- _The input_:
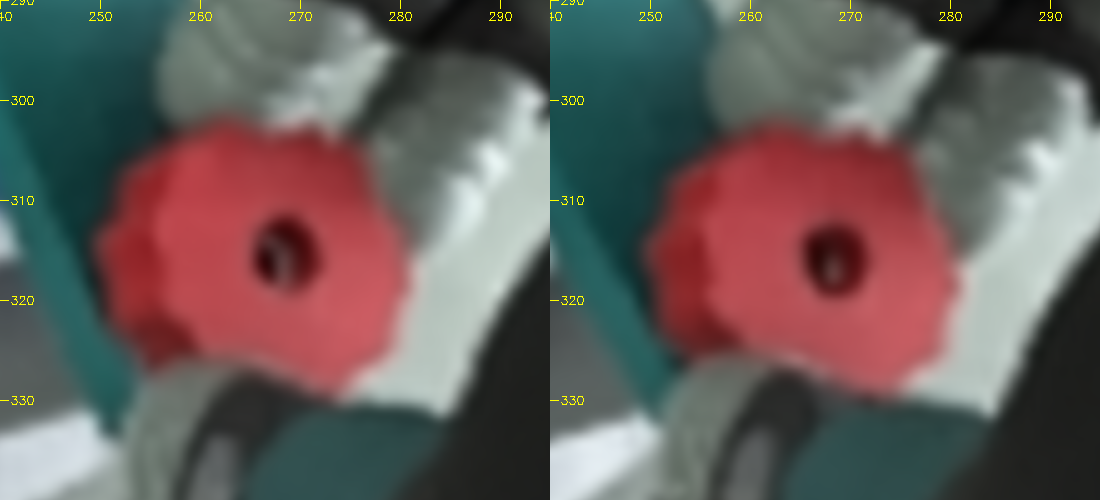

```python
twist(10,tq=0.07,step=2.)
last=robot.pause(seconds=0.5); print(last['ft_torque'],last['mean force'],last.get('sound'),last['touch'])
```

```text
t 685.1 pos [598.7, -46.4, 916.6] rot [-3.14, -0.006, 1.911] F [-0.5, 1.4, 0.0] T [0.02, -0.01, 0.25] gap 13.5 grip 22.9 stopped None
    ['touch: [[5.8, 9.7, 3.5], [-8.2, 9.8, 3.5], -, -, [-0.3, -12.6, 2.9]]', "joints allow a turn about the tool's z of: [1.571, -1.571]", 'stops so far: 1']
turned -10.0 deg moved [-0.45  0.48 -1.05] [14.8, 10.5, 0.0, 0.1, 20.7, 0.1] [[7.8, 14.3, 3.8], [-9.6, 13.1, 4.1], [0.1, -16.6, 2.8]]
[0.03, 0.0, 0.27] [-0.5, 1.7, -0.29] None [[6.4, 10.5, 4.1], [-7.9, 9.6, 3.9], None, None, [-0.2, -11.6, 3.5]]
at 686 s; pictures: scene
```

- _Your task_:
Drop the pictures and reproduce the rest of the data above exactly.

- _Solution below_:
```python
twist(10,tq=0.07,step=2.)
last=robot.pause(seconds=0.5); print(last['ft_torque'],last['mean force'],last.get('sound'),last['touch'])
```

```text
t 685.1 pos [598.7, -46.4, 916.6] rot [-3.14, -0.006, 1.911] F [-0.5, 1.4, 0.0] T [0.02, -0.01, 0.25] gap 13.5 grip 22.9 stopped None
    ['touch: [[5.8, 9.7, 3.5], [-8.2, 9.8, 3.5], -, -, [-0.3, -12.6, 2.9]]', "joints allow a turn about the tool's z of: [1.571, -1.571]", 'stops so far: 1']
turned -10.0 deg moved [-0.45  0.48 -1.05] [14.8, 10.5, 0.0, 0.1, 20.7, 0.1] [[7.8, 14.3, 3.8], [-9.6, 13.1, 4.1], [0.1, -16.6, 2.8]]
[0.03, 0.0, 0.27] [-0.5, 1.7, -0.29] None [[6.4, 10.5, 4.1], [-7.9, 9.6, 3.9], None, None, [-0.2, -11.6, 3.5]]
at 686 s; pictures: scene
```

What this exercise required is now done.